Because modern enlightenment is not a quiet affair. It doesn’t smell very nice, either…but there are people working to change that. “Green firecrackers” hit the market this year, advertising lower levels of smoke and pollution. They match the new Green Rickshaws, the ones with CNG painted on them in white block letters, boasting the use of Compressed Natural Gas rather than less air-friendly petrol. Made by people who value eardrums and noses over enlightenment.

Through all the colorful and noisy beatings, and in spite of sobering newspaper articles, the atmosphere retains a festive smile. It looks like Christmas in New York, the way all the buildings and trees on C.G. road now have decorative lights outlining them. And family keeps stopping by, to engage in games of “how much can we make you eat?” Yesterday Bhanumummy and I made a Rangoli, from colored powders we’d bought from a street vendor (see pic). My first attempt at one – even as a child, I could never color completely inside the lines on paper, and using powder on the floor didn’t make it any easier. But our multicolored powder tapestry now proudly decorates the entrance to the house.
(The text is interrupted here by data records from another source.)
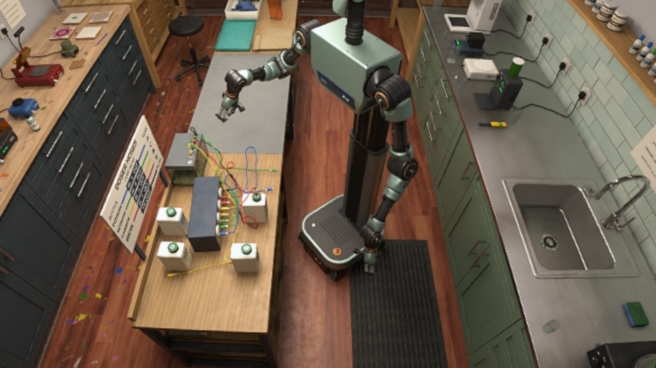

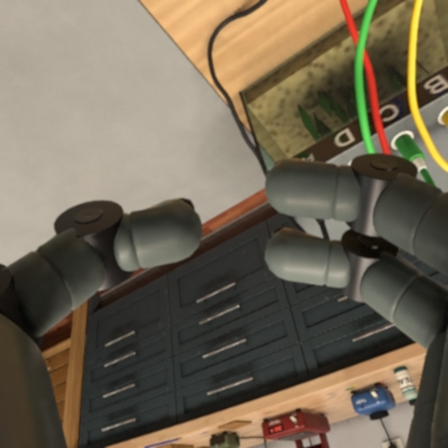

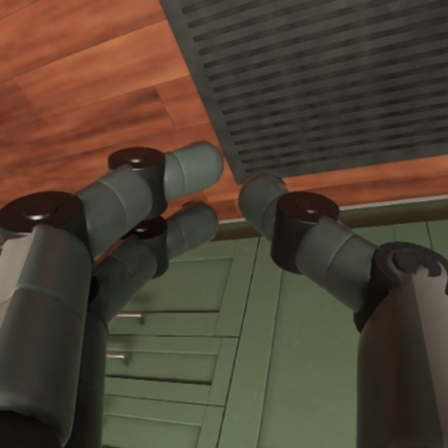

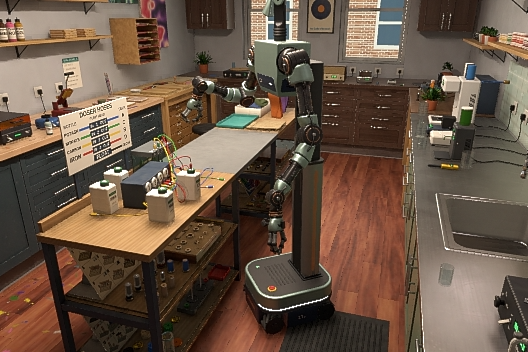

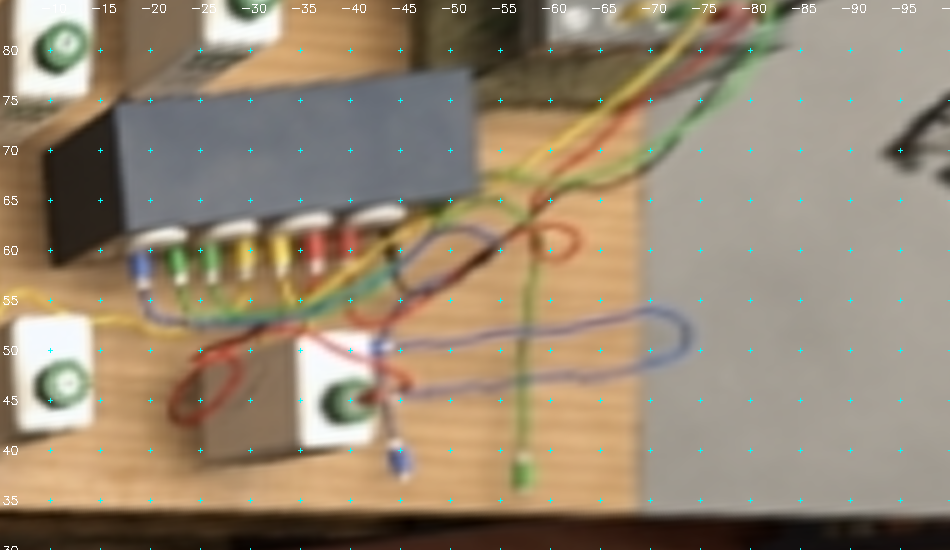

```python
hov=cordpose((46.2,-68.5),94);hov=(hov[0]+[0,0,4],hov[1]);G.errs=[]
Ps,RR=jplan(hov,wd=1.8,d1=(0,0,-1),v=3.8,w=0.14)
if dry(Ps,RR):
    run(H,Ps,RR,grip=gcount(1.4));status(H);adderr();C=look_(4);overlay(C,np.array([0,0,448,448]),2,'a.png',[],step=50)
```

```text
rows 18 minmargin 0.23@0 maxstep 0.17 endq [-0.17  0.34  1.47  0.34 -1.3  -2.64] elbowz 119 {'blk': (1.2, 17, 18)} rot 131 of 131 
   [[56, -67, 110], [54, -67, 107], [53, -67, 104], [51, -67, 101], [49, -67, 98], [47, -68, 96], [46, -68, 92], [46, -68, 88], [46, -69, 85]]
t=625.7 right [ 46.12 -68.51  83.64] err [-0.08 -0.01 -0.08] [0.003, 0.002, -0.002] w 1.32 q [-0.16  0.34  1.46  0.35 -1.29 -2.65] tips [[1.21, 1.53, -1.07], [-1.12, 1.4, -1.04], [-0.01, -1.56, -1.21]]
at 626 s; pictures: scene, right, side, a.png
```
It shows a peacock, in honor of the gorgeous birds that strut the campus of Gujarat University when we take pre-sunset walks. I’ve often stood mesmerized by these creatures, especially one recent day when a male spread its feathers in full flutter to attract a nearby female (see pic), who wasn’t nearly as impressed as I was. In fanned-out glory, his feathers reached a height of almost six feet. Yesterday, I was almost tempted to pluck one of the feathers from a nearby male, just to hold it and see it up close – but that would be cruel, so I kept walking. A few minutes later, on the opposite side of campus, a man in a white kurta came up to me and handed me a peacock feather! Flashing a yellow-toothed smile, he laughed and just walked away. As if he had come specially to reward me for not taking feathers into my own hands only moments earlier.

Later, in a dream, I imagined a peacock exploding – BANG. Colors everywhere. A surprised and naked peacock watching hopelessly as its beautiful feathers scattered in the wind and dribbled down to earth. Then, from the bushes, an army of yellow-toothed men in white kurtas scampered to collect the fallen treasures, and proceeded to hand them to foreign students who happened to be walking nearby. Foreign students who harbored secret desires to own peacock feathers.

The once-proud feather now decorates the entrance to my room. It still quivers from the explosion, and shimmers with blue-green enlightenment.

Day after tomorrow, we leave for Mount Abu, where we will stay for three nights. I’ll tell you all about it when we return. In the meantime, if you haven’t already, you can check out the pictures from the past month, recently posted to my Ofoto site (email rishiblogpics@hotmail.com, password blogpics). Saal Mubarak!

2 Comments:

Anonymous Tina said...

Saal mubarak rishi, everyone misses you! Hope your adventures in India in the new year bring you futher enlightenment (but not too loud:))

3:28 AM  
Anonymous Mansi said...

Sal Mubarak Rishi. The photo of the peacock needs to be framed in your house some day, it is a perfect picture with the green surroundings which perfectly accent the green and brighten the blue of the peacock.

I love how your post invokes the idea of enlightenment through war. (Sounds a little fishy . . . as does U.S. foreign policy right now).